(Reuters) -Vanda Pharmaceuticals said on Thursday the U.S. Food and Drug Administration declined to approve its drug to treat a type of stomach condition that disrupts digestion and called for additional studies.
Shares of the company fell about 14% to $4.26 in premarket trading.
Vanda (NASDAQ:VNDA) was seeking the health regulator's nod for the drug, tradipitant, to treat symptoms of gastroparesis, a condition characterized by delayed gastric emptying.
The disease is associated with symptoms such as severe nausea, vomiting, and difficulty finishing a normal meal.
The decision comes as another setback for Vanda after the FDA declined to expand the approval of its drug Hetlioz to treat insomnia earlier this year.
In response to FDA's rejection, the company said the additional studies required by the FDA had a design that was "inconsistent with the advice of key experts in the field", adding that it will continue to pursue the drug's approval.

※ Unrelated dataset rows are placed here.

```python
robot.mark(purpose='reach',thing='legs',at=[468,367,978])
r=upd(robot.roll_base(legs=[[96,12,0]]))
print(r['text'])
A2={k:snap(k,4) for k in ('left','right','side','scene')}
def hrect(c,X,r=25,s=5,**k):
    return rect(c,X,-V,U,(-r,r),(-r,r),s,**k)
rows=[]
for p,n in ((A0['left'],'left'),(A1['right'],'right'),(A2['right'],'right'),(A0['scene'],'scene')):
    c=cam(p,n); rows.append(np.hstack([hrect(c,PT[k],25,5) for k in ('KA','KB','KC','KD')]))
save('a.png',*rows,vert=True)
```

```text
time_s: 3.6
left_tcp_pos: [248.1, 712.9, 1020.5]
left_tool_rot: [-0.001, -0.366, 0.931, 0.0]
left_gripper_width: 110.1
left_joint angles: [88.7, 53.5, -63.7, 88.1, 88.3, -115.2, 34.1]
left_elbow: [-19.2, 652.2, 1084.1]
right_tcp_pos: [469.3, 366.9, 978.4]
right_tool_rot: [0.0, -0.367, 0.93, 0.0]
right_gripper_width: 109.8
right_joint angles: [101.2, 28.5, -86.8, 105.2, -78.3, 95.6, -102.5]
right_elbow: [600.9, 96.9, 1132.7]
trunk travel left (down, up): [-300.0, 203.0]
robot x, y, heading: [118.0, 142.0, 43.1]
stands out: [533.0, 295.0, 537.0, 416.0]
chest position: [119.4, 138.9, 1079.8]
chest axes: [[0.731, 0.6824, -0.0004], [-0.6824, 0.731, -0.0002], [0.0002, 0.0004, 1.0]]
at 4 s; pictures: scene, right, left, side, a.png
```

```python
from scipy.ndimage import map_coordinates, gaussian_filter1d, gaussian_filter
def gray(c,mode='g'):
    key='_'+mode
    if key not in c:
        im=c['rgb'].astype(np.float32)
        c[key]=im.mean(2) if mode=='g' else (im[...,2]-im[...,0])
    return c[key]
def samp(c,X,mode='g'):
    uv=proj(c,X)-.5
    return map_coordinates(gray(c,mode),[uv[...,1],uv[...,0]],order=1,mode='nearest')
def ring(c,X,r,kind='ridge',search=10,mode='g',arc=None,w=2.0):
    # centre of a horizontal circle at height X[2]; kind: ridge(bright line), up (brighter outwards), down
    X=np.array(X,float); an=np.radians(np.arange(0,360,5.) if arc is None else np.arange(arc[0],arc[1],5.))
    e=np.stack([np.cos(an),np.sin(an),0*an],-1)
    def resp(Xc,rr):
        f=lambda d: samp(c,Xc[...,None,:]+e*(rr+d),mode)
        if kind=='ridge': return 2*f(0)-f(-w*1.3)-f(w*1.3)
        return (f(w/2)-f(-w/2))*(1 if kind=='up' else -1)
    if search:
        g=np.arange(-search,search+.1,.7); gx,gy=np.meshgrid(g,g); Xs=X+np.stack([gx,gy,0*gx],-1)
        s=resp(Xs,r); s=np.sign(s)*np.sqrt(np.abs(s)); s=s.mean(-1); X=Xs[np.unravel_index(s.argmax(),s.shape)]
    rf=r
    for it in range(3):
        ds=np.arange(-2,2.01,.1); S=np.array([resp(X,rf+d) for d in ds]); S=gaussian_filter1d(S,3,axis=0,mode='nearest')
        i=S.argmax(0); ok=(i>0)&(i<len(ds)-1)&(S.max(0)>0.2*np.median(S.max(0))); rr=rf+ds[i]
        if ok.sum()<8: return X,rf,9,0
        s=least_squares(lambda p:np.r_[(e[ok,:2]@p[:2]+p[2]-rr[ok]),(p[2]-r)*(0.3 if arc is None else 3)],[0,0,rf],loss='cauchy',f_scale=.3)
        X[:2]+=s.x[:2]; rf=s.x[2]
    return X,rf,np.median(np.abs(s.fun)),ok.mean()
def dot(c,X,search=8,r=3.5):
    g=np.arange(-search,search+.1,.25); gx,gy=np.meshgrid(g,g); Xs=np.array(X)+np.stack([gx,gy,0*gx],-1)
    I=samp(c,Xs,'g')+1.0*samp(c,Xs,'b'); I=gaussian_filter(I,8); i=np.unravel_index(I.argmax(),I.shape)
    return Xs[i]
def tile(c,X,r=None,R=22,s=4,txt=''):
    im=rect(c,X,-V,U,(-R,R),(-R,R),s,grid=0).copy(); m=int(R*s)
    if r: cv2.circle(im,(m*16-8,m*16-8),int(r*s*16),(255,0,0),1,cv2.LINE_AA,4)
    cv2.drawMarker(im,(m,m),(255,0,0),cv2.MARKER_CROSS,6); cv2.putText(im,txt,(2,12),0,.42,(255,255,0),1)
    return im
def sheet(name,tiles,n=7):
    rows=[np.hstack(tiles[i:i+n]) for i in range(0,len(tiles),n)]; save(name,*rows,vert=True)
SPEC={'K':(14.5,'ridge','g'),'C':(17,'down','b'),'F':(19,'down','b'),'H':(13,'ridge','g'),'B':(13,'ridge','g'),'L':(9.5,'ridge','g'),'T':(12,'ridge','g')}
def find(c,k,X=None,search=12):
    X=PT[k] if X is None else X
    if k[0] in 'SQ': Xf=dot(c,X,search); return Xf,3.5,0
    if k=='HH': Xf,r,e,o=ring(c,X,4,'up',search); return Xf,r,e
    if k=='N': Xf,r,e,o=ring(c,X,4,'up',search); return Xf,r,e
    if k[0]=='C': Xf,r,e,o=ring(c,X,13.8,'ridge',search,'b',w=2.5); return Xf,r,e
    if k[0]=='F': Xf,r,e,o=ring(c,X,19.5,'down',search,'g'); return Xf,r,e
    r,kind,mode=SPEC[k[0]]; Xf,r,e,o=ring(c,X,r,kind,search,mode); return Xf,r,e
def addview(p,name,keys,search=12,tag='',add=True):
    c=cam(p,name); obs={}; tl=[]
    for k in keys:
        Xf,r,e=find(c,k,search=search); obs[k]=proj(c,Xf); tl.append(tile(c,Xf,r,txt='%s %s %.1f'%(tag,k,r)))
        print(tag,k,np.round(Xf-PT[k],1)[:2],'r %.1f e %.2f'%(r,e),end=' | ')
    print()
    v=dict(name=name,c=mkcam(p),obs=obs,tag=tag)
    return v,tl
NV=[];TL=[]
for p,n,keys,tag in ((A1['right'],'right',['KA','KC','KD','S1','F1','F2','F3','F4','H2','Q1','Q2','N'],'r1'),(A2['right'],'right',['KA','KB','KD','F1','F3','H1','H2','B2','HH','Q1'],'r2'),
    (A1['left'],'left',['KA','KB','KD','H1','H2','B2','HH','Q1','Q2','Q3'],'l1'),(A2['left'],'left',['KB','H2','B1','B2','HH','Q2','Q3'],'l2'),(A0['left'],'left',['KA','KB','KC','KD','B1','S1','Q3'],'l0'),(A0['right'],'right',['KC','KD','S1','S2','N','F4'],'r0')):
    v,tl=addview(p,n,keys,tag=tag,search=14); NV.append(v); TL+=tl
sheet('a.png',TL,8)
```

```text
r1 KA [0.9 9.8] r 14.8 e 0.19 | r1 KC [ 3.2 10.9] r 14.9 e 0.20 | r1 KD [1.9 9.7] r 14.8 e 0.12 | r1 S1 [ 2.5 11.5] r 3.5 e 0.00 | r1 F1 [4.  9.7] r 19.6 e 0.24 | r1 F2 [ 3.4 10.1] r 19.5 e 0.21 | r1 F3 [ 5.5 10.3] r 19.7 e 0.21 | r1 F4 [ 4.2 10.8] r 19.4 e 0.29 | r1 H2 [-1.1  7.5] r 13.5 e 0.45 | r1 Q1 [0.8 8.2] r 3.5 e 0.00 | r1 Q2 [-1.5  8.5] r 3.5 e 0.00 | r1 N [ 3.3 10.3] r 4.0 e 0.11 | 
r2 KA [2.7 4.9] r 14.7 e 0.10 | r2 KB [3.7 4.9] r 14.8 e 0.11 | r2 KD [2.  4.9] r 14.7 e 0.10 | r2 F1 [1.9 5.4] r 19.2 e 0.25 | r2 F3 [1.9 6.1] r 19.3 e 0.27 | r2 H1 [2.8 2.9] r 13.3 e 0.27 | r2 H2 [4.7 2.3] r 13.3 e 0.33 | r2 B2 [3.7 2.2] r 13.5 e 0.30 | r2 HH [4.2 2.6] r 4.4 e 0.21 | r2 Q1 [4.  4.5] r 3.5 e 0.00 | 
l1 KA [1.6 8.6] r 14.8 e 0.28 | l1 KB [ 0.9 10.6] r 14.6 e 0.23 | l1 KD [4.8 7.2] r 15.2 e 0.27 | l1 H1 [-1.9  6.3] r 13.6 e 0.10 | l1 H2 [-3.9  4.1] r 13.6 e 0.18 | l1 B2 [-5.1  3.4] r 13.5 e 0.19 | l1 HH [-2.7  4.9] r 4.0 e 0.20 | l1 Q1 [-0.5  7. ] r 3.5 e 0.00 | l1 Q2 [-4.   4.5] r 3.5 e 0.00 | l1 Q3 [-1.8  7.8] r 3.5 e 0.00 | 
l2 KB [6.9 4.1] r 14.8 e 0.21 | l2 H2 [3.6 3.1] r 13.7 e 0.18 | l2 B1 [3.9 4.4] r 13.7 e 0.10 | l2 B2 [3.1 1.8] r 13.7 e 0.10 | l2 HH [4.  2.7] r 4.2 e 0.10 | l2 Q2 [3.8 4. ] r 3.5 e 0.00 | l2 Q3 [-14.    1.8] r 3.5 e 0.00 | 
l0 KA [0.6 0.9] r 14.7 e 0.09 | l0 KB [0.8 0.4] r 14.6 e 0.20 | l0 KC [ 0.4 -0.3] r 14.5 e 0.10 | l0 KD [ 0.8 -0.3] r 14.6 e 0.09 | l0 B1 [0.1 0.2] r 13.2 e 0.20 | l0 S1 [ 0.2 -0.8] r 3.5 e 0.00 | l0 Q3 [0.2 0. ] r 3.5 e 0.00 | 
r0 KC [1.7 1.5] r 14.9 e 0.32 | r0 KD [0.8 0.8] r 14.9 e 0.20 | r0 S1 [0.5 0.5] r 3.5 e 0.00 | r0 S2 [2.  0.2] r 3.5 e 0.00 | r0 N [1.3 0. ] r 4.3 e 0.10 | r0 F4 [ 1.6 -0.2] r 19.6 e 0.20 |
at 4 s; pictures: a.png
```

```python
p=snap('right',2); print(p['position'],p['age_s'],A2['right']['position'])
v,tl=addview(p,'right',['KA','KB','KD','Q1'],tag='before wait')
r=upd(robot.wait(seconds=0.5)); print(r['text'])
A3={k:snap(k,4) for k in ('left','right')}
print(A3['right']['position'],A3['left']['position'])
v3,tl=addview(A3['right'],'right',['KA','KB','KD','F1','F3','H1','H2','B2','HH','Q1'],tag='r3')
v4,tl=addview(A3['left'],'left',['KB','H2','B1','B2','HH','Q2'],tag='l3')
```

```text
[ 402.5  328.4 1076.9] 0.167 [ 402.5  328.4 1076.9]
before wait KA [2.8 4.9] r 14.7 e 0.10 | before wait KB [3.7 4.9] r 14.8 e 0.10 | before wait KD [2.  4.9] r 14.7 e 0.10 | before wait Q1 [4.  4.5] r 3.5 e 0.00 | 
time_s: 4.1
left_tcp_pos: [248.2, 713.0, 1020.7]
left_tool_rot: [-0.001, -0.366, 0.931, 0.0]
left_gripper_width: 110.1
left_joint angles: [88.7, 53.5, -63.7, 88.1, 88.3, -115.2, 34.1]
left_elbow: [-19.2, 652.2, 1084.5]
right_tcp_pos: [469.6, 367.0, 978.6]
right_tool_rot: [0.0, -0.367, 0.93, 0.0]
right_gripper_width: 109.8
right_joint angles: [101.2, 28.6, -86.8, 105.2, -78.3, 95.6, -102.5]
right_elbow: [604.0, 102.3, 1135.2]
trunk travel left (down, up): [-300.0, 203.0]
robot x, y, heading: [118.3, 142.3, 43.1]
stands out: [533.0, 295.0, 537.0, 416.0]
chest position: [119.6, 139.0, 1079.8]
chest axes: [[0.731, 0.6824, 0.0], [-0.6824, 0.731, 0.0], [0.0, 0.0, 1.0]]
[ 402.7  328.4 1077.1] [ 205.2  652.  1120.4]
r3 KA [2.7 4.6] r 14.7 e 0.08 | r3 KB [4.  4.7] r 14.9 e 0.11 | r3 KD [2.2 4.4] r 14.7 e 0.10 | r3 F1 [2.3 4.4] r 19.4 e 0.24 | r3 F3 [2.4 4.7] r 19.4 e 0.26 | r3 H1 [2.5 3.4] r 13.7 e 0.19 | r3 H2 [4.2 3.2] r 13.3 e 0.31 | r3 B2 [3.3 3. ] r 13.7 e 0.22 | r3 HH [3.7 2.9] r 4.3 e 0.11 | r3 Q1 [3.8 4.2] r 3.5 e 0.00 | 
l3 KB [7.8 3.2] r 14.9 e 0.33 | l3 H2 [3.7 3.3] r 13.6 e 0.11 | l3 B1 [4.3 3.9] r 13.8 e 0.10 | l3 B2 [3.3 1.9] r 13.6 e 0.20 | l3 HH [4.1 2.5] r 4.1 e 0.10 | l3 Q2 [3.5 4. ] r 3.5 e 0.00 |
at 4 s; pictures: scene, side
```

Vanda has repeatedly requested the FDA to convene a panel meeting of experts to review the drug, but the regulator has refused to do so, it said.
Tradipitant, which Vanda licensed from Eli Lilly (NYSE:LLY), failed to meet the main goal of change in the severity of nausea, compared to placebo, at 12 weeks in a late-stage trial.
Vanda still needs to meet the FDA's request for additional animal studies and long-term safety data, raising the question if the drug can be prescribed for chronic use, Jefferies analyst Andrew Tsai said.
The FDA had imposed a partial clinical hold on tradipitant, preventing trials longer than 12 weeks due to safety concerns.
It is also studying the drug to prevent vomiting during motion sickness and plans to submit a separate application for it later this year.